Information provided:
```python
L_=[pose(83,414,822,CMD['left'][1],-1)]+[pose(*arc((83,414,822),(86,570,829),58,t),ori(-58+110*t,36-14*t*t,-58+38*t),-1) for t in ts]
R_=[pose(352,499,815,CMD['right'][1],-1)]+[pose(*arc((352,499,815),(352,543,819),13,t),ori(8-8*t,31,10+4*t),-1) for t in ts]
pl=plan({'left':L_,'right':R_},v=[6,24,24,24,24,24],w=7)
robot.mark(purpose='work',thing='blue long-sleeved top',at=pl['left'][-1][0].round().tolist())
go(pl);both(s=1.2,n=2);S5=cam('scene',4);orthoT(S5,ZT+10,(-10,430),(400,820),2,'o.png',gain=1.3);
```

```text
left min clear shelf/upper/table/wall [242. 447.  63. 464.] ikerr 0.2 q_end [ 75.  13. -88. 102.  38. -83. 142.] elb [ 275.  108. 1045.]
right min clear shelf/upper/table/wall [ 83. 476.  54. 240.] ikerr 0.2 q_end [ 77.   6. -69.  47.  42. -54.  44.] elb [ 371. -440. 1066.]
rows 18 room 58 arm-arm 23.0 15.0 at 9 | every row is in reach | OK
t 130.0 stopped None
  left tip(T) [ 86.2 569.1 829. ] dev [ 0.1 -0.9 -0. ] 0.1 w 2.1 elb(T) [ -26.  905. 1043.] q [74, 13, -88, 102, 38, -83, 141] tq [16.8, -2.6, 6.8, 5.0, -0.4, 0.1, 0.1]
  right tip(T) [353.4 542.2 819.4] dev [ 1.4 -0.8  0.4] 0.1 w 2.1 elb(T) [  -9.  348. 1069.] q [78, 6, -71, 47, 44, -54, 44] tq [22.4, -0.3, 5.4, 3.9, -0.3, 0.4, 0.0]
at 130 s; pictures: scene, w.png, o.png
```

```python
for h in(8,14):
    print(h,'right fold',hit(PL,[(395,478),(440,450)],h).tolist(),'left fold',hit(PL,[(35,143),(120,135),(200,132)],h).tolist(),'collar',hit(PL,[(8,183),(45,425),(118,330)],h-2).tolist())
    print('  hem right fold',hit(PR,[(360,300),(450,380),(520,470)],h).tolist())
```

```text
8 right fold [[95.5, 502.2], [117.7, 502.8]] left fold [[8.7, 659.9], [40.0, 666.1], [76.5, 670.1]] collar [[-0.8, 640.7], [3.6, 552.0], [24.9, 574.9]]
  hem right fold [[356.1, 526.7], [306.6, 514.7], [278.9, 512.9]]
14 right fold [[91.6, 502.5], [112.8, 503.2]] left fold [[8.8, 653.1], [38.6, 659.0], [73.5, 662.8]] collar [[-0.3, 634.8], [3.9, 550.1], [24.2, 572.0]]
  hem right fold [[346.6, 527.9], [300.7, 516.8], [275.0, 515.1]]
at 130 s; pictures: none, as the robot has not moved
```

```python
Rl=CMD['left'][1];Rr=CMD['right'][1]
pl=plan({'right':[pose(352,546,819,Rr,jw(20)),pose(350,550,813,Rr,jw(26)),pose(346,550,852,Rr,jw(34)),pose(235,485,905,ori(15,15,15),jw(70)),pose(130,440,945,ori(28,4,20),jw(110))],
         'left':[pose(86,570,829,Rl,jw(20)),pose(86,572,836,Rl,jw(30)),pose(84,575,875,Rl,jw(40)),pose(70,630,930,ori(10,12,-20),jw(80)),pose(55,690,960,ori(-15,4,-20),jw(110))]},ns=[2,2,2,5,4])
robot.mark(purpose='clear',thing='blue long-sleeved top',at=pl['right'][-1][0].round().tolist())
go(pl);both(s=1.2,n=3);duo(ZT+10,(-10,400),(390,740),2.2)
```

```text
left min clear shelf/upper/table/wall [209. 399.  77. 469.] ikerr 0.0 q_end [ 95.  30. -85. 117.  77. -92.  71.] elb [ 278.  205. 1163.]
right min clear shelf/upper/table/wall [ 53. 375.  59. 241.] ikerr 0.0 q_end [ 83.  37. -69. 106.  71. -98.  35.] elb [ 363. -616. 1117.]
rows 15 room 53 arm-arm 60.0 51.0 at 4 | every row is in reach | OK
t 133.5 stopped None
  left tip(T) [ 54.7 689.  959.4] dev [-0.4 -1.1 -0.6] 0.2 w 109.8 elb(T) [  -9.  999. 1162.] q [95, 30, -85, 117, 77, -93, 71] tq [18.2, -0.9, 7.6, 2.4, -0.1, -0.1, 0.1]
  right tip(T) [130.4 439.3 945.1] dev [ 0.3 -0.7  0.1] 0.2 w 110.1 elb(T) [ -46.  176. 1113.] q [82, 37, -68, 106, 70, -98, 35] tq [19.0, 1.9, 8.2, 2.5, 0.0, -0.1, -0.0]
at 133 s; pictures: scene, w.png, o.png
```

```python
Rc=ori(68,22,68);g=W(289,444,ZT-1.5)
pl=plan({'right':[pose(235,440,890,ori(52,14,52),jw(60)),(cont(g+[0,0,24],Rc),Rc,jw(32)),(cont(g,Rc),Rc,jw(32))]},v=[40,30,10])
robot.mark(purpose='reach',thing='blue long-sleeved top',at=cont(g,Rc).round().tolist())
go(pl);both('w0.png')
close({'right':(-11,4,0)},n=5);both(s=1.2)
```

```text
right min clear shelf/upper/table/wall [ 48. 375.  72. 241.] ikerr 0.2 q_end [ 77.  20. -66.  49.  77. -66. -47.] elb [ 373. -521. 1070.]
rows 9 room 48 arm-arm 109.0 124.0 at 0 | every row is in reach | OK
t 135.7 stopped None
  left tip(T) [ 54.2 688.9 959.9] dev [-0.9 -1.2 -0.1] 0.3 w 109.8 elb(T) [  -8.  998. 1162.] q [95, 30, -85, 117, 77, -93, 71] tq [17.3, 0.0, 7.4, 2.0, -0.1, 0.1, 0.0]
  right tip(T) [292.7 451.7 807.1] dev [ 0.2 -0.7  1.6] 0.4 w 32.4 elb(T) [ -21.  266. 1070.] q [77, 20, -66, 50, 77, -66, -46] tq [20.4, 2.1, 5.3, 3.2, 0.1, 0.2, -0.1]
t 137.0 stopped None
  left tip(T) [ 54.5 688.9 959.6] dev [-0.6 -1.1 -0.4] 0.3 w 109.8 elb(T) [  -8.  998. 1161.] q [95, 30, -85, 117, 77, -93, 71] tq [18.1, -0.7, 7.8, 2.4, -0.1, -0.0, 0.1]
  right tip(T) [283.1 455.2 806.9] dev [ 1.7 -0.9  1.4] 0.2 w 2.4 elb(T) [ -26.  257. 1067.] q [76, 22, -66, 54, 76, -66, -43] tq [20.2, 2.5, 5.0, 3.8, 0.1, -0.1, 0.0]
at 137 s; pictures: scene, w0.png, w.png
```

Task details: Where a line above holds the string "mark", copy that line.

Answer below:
robot.mark(purpose='work',thing='blue long-sleeved top',at=pl['left'][-1][0].round().tolist())
robot.mark(purpose='clear',thing='blue long-sleeved top',at=pl['right'][-1][0].round().tolist())
robot.mark(purpose='reach',thing='blue long-sleeved top',at=cont(g,Rc).round().tolist())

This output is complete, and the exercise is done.